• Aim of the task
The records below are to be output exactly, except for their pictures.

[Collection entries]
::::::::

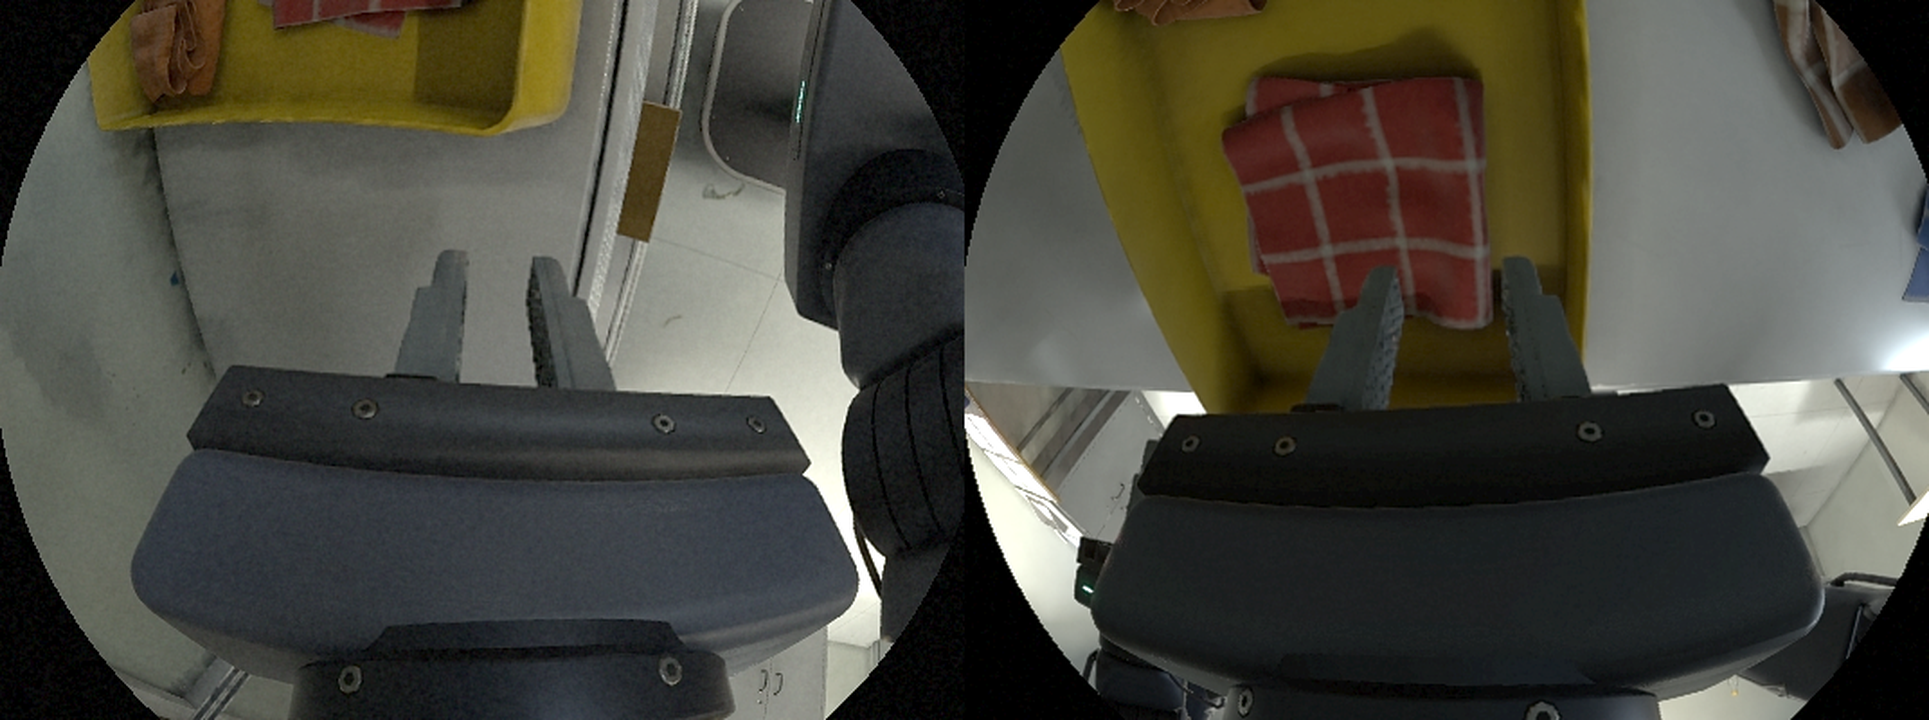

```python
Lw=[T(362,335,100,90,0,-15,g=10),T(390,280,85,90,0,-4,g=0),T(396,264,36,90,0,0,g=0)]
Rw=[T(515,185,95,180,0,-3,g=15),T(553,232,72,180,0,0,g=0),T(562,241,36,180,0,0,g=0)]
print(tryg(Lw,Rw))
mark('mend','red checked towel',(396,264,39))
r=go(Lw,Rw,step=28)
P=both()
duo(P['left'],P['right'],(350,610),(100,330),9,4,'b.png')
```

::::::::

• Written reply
```python
Lw=[T(362,335,100,90,0,-15,g=10),T(390,280,85,90,0,-4,g=0),T(396,264,36,90,0,0,g=0)]
Rw=[T(515,185,95,180,0,-3,g=15),T(553,232,72,180,0,0,g=0),T(562,241,36,180,0,0,g=0)]
print(tryg(Lw,Rw))
mark('mend','red checked towel',(396,264,39))
r=go(Lw,Rw,step=28)
P=both()
duo(P['left'],P['right'],(350,610),(100,330),9,4,'b.png')
```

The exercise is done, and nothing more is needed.